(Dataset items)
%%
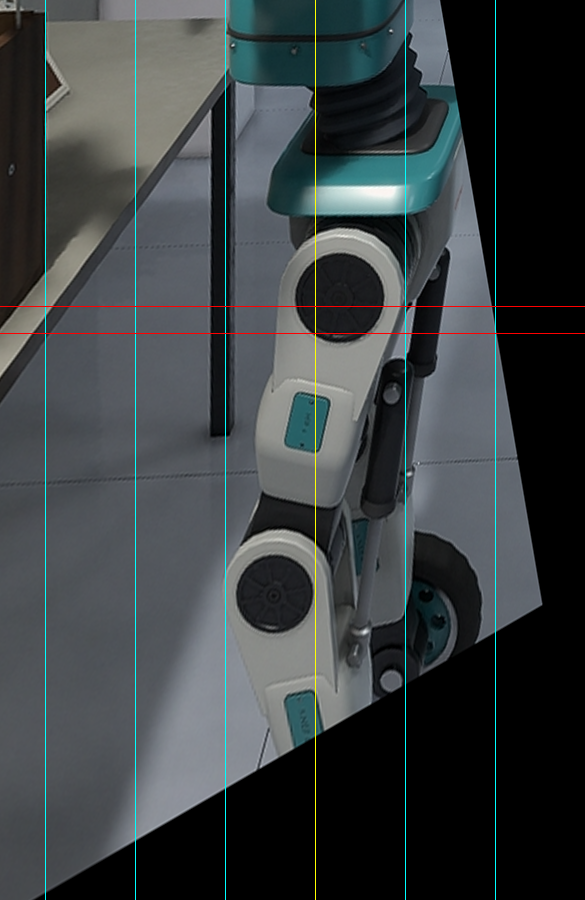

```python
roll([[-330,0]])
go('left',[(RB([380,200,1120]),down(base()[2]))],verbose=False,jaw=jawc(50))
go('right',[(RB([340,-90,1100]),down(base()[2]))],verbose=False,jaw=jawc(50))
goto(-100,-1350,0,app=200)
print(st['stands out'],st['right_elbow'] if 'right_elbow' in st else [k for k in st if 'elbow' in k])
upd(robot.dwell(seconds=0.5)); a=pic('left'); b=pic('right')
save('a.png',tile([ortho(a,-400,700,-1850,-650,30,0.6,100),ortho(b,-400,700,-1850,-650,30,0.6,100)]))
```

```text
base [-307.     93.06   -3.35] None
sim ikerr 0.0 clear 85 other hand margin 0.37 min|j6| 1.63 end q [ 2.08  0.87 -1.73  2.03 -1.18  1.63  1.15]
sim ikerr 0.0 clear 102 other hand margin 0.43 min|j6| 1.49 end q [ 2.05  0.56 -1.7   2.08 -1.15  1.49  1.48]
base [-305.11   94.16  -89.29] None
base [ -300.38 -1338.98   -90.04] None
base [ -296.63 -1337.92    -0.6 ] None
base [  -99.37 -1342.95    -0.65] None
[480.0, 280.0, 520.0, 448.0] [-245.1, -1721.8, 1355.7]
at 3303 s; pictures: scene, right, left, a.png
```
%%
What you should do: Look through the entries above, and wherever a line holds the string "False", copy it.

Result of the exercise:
go('left',[(RB([380,200,1120]),down(base()[2]))],verbose=False,jaw=jawc(50))
go('right',[(RB([340,-90,1100]),down(base()[2]))],verbose=False,jaw=jawc(50))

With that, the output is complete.